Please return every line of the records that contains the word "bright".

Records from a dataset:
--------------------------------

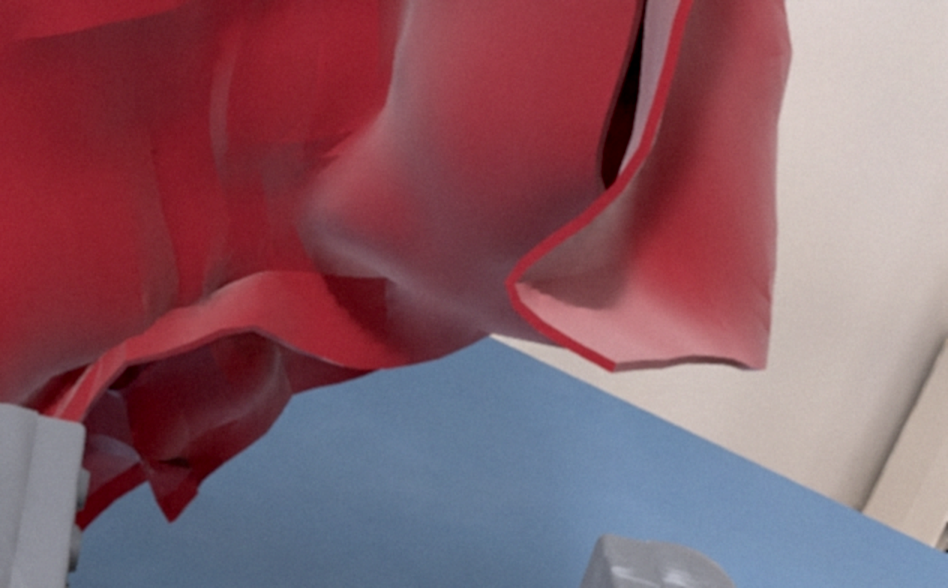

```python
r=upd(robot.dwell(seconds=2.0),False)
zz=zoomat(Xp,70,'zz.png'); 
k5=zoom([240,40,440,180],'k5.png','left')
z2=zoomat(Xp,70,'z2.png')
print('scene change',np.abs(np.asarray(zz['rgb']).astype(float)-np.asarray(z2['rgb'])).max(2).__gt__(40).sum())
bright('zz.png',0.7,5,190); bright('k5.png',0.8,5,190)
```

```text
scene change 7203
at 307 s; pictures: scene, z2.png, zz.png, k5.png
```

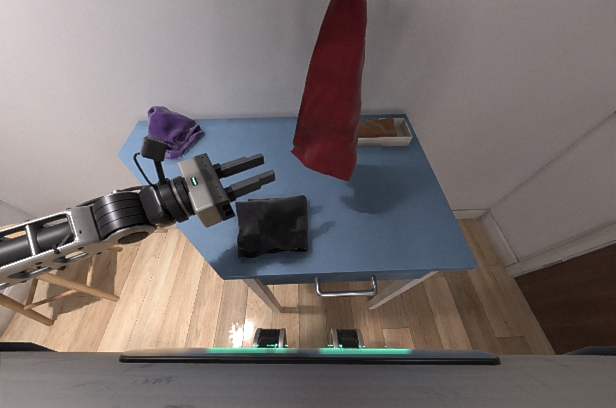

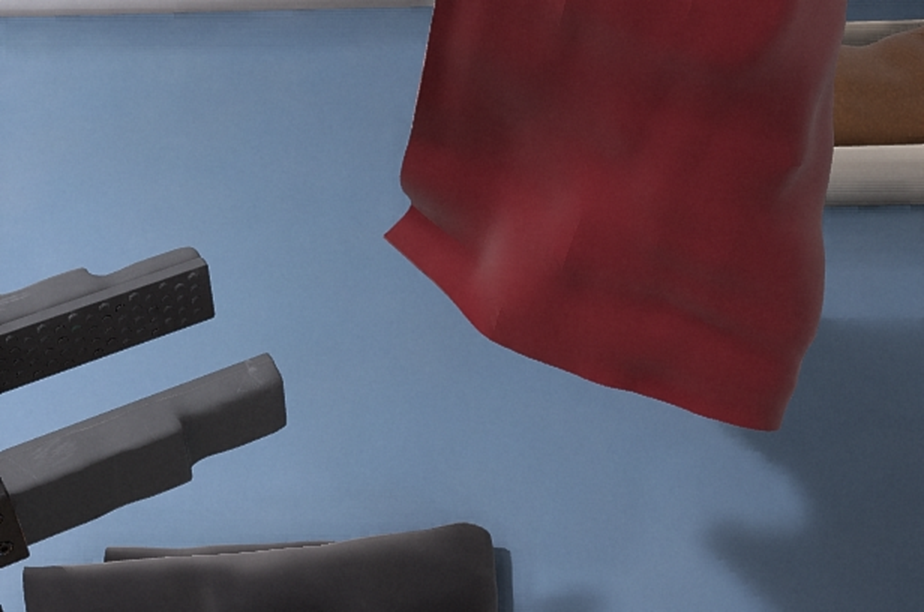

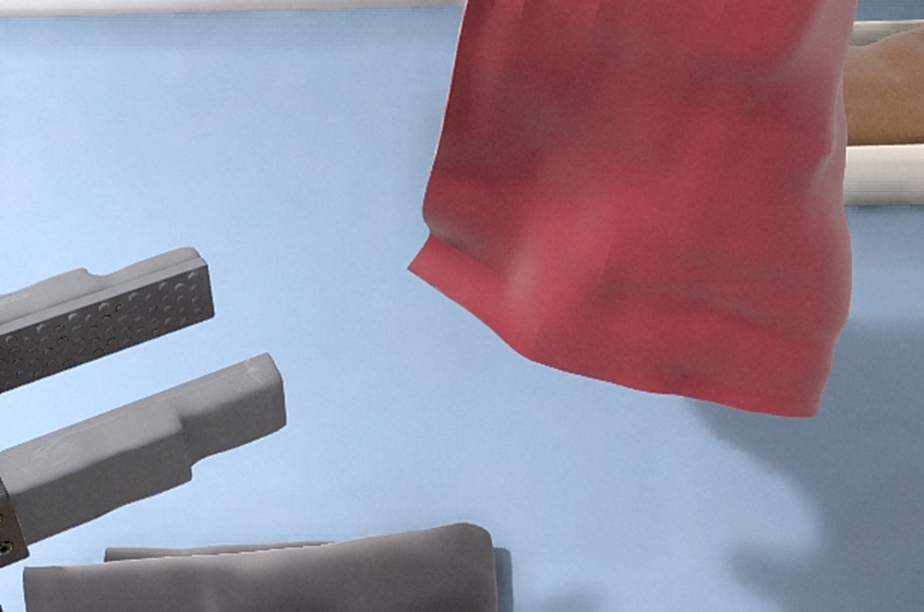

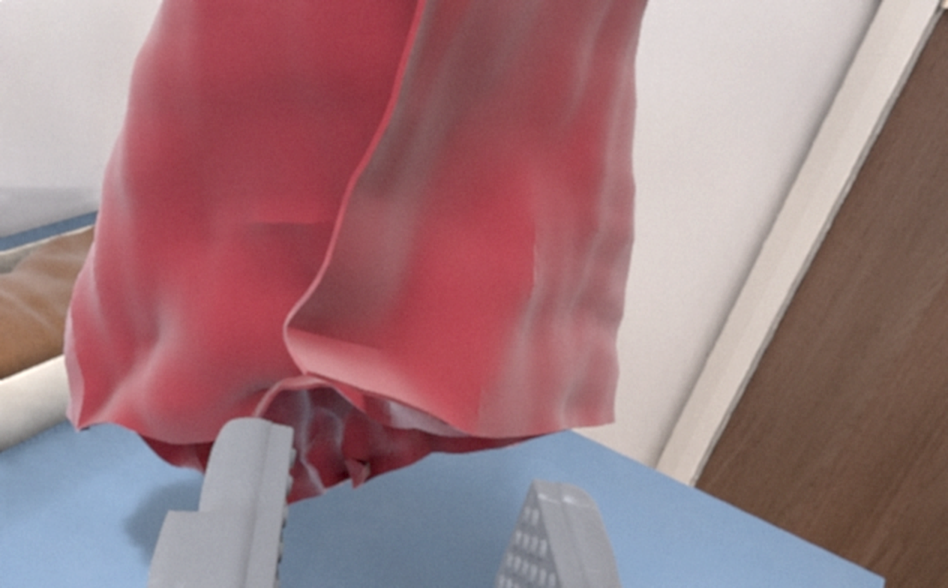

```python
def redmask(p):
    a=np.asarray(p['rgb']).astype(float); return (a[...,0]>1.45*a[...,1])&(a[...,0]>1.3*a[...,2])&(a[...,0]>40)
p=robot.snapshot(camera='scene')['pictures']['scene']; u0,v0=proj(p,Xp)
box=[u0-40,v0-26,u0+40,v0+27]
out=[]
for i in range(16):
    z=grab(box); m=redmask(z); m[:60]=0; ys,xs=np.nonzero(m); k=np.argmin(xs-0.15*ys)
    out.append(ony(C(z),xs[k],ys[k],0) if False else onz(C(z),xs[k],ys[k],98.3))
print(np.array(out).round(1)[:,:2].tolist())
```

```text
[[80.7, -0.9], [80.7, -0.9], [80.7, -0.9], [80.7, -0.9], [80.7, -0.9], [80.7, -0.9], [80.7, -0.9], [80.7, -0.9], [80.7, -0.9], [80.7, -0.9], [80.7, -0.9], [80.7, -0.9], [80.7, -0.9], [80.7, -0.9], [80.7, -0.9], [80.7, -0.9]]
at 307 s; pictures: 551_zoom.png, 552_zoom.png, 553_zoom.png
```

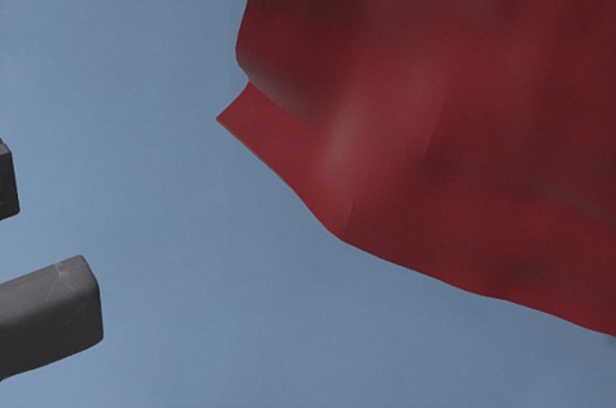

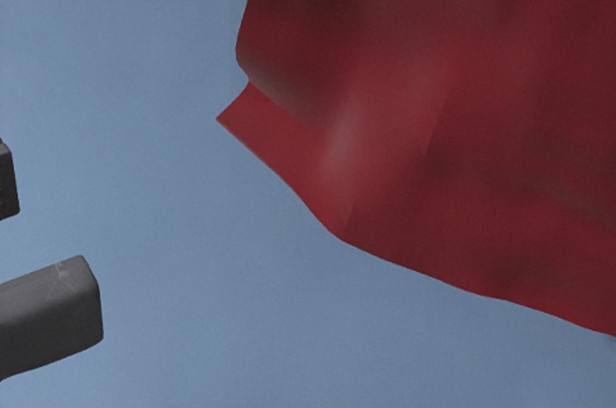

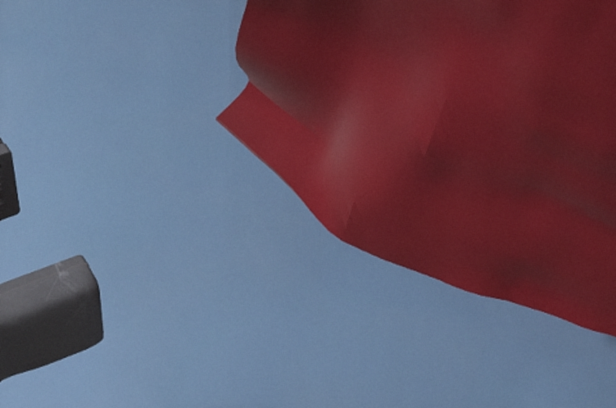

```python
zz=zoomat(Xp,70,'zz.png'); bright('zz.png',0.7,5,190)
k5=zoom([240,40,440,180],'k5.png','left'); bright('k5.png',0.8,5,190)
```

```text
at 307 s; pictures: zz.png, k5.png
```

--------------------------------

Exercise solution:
bright('zz.png',0.7,5,190); bright('k5.png',0.8,5,190)
zz=zoomat(Xp,70,'zz.png'); bright('zz.png',0.7,5,190)
k5=zoom([240,40,440,180],'k5.png','left'); bright('k5.png',0.8,5,190)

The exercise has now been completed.